A couple of ligaments that plague students with full on pain or discomfort. 1. Coracoclavicular Ligament is made up of two ligaments: the trapezoid ligament and the conoid ligament. People that have trouble w/overhead movements; holding the arm out in front; or reaching for something from behind (from the drivers seat or maybe a bind in yoga) there are typically issues associated with this ligament. In class, how I would I problem solve for down dog? I’m only staying with down dog since the video series is on one pose ✅ Wider stance with hands/feet ✅ shift more weight into legs (not everyone stays there and need to be cued regularly) ✅ find length through spine (people will round the shoulders if there is dysfunction sitting on those ligaments)
✅ I’ll have done a thoracic spine mobilization with tennis ball taped together before the first down dog. If that doesn’t help, 1. They need to be in table top instead it 2. Since I’m able to do a quick #pdtr correction on those two ligaments, that’s what I’ll do. This is temporary. There is more the clear and correct, but in a class setting and in a pinch it’s helpful

These two tennis balls taped together with duct tape is a great thoracic spine mobility tool. There are contraindications to this particular modality. If you have any doubt don't use this. Use a gentler piece of equipment.
There are many things out there to help besides these and food to know b/c not every client will be able to tolerate the tennis balls. Out of all the years teaching this to clients and in my classes I would say only about 3 people could not truly use the tennis balls.
1. Hips and low back on the floor. Place the tennis balls around the bottom of the shoulder blade 2. Hands interlaced behind the head. 3. Begin to lie back over the balls 4. Come back up; pause; lift hips and use the strength of your hamstrings vis your heels to roll you down the balls to move the balls up the spine. But only a little the vertebrae here aren’t that large. 5. Repeat until getting to the top of the shoulder blade 6. Then do the same thing but head back down to start position This is important to do because if you did land on some stuck vertebrae it will be uncomfortable, possibly take your breath away, etc... when you go back down you will find it’s less painful and can breath.
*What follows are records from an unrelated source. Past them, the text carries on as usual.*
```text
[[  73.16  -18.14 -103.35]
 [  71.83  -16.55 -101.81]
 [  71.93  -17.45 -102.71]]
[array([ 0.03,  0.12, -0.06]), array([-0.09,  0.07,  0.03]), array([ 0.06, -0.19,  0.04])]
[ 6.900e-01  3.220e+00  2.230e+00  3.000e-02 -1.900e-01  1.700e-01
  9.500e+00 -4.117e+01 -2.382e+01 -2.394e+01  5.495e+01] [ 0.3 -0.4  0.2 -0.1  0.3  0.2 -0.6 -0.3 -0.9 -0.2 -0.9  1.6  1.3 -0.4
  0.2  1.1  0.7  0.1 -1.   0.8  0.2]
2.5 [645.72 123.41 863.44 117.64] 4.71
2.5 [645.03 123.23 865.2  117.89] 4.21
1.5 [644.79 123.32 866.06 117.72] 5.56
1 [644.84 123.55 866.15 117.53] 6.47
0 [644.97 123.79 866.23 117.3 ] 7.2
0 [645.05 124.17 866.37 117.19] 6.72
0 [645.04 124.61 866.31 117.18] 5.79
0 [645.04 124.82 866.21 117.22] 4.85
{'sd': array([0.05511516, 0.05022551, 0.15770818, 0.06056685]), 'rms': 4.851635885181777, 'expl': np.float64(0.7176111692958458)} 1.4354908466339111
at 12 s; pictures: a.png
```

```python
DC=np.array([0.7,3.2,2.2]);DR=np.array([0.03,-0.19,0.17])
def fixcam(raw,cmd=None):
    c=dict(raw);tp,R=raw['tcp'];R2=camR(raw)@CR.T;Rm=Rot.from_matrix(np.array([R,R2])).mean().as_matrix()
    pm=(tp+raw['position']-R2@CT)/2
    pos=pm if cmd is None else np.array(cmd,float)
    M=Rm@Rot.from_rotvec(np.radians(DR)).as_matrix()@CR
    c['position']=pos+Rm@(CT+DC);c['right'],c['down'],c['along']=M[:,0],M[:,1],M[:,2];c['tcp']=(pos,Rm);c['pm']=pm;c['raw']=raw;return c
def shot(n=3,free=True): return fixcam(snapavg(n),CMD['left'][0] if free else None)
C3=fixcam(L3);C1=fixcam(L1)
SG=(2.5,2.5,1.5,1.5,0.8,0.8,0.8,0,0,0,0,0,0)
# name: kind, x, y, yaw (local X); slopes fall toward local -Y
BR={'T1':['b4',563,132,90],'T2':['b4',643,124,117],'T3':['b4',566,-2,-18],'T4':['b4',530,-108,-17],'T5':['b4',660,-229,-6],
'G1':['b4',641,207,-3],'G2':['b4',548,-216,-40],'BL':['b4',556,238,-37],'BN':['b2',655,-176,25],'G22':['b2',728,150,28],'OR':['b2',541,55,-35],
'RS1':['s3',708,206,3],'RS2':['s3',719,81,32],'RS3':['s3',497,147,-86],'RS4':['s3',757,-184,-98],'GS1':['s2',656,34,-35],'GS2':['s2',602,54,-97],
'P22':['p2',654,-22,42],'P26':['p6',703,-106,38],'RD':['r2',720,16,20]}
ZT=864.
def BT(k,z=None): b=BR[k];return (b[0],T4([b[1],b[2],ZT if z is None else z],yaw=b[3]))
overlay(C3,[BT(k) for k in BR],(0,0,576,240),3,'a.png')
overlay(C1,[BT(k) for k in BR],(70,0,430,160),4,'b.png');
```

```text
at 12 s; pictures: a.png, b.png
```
You need to feel this and tour body needs to feel this There is an intimate connection between the thoracic spine and the shoulder. For every degree of thoracic extension lost; its is taken up by the neck and shoulders. You will find when you do this that it is easier to breath, you can sit taller with less effort and just a nice feeling of ease.
DO NOT do this is there is pain. Some discomfort is expected but not pain. If you have osteoarthritis DO NOT do this. If you have any loss of bone density DO NOT do this.
While I’m relating to yoga. You can do this for any lift, technique or pose.